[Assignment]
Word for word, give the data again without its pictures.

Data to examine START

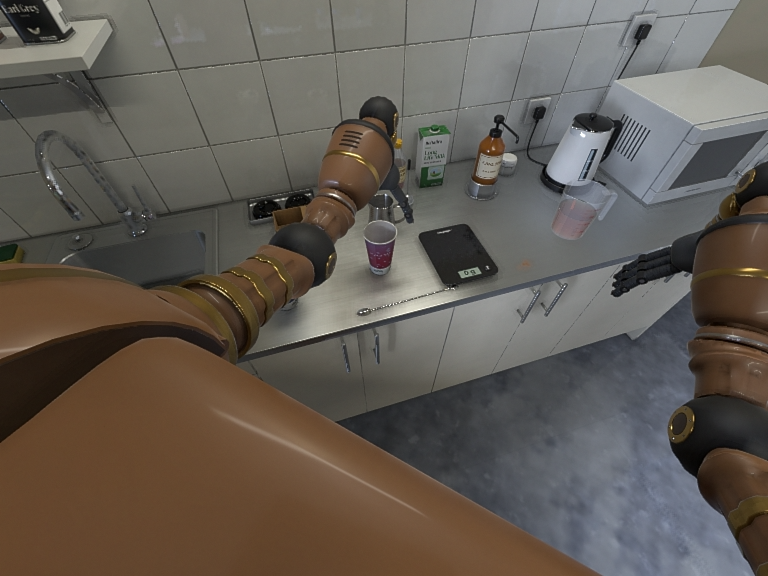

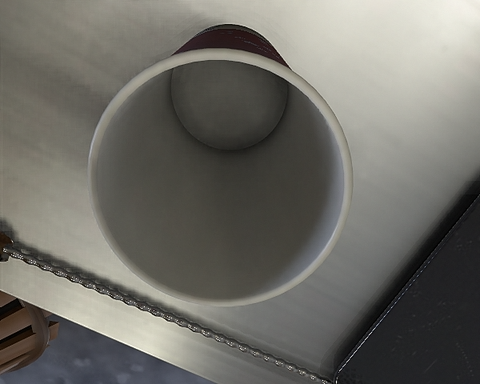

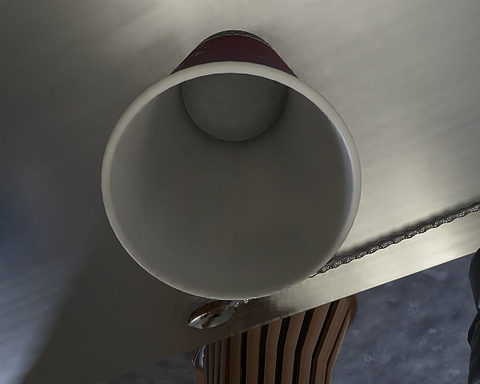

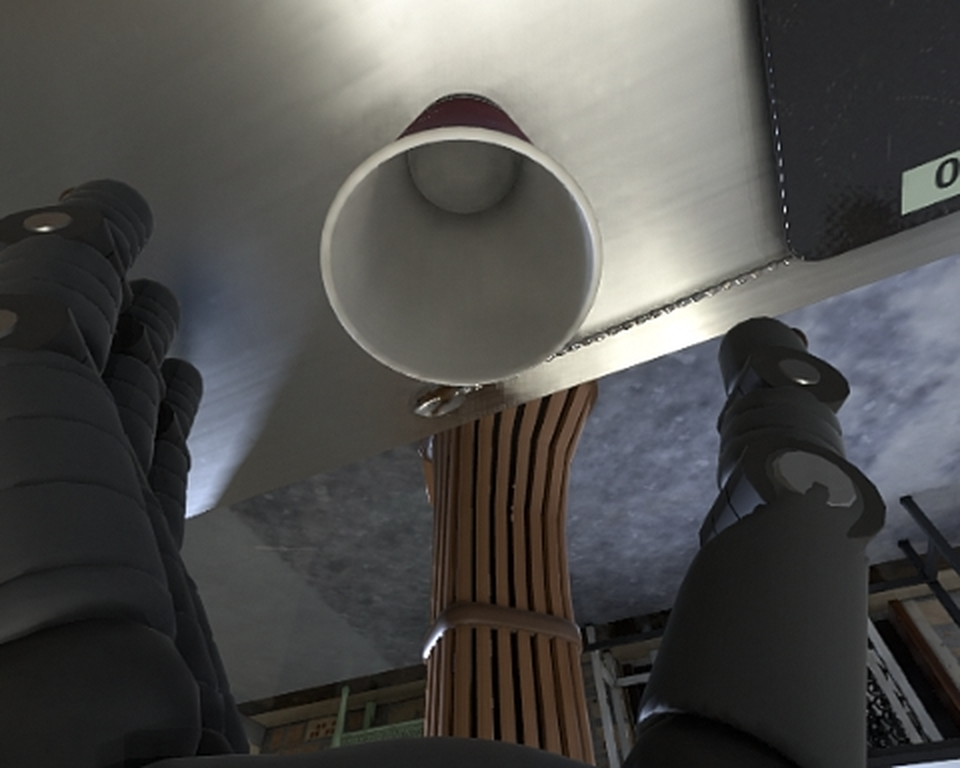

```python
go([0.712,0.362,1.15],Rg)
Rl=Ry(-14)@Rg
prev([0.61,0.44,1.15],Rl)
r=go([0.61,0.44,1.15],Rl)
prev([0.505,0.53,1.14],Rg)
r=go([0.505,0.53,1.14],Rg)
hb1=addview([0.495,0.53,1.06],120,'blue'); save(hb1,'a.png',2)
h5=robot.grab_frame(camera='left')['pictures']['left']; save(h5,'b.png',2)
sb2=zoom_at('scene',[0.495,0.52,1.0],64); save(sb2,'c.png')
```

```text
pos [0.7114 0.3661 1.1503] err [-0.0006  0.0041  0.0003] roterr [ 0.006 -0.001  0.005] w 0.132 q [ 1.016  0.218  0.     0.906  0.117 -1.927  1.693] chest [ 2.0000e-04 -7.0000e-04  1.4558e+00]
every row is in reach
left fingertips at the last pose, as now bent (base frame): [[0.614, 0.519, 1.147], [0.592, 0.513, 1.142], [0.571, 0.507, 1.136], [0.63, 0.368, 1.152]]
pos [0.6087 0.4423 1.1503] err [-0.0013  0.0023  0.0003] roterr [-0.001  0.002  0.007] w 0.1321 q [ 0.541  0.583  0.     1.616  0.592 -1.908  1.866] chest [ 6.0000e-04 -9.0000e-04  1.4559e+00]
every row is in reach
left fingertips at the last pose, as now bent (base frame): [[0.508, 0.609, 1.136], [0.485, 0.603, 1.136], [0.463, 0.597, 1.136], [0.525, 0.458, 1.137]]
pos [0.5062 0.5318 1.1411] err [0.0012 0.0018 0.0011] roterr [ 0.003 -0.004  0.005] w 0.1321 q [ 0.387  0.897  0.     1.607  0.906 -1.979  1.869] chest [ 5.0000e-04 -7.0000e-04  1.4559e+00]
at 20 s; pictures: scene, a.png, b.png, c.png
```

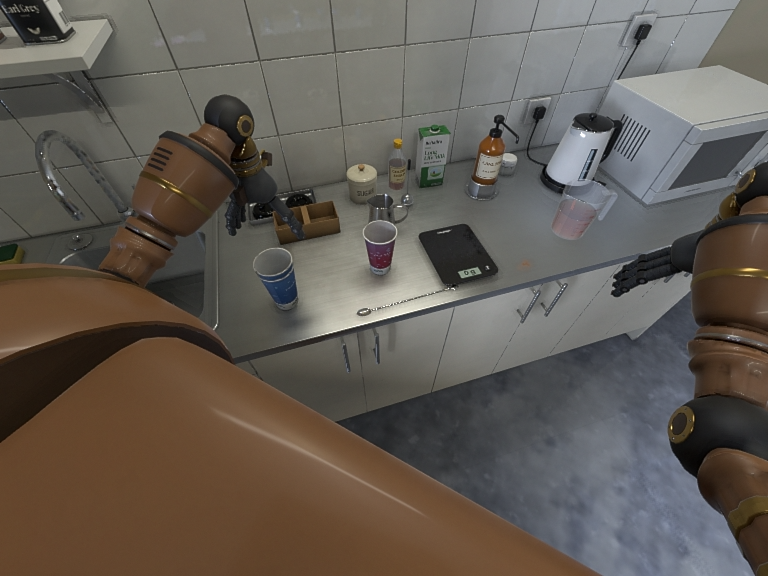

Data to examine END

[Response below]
```python
go([0.712,0.362,1.15],Rg)
Rl=Ry(-14)@Rg
prev([0.61,0.44,1.15],Rl)
r=go([0.61,0.44,1.15],Rl)
prev([0.505,0.53,1.14],Rg)
r=go([0.505,0.53,1.14],Rg)
hb1=addview([0.495,0.53,1.06],120,'blue'); save(hb1,'a.png',2)
h5=robot.grab_frame(camera='left')['pictures']['left']; save(h5,'b.png',2)
sb2=zoom_at('scene',[0.495,0.52,1.0],64); save(sb2,'c.png')
```

```text
pos [0.7114 0.3661 1.1503] err [-0.0006  0.0041  0.0003] roterr [ 0.006 -0.001  0.005] w 0.132 q [ 1.016  0.218  0.     0.906  0.117 -1.927  1.693] chest [ 2.0000e-04 -7.0000e-04  1.4558e+00]
every row is in reach
left fingertips at the last pose, as now bent (base frame): [[0.614, 0.519, 1.147], [0.592, 0.513, 1.142], [0.571, 0.507, 1.136], [0.63, 0.368, 1.152]]
pos [0.6087 0.4423 1.1503] err [-0.0013  0.0023  0.0003] roterr [-0.001  0.002  0.007] w 0.1321 q [ 0.541  0.583  0.     1.616  0.592 -1.908  1.866] chest [ 6.0000e-04 -9.0000e-04  1.4559e+00]
every row is in reach
left fingertips at the last pose, as now bent (base frame): [[0.508, 0.609, 1.136], [0.485, 0.603, 1.136], [0.463, 0.597, 1.136], [0.525, 0.458, 1.137]]
pos [0.5062 0.5318 1.1411] err [0.0012 0.0018 0.0011] roterr [ 0.003 -0.004  0.005] w 0.1321 q [ 0.387  0.897  0.     1.607  0.906 -1.979  1.869] chest [ 5.0000e-04 -7.0000e-04  1.4559e+00]
at 20 s; pictures: scene, a.png, b.png, c.png
```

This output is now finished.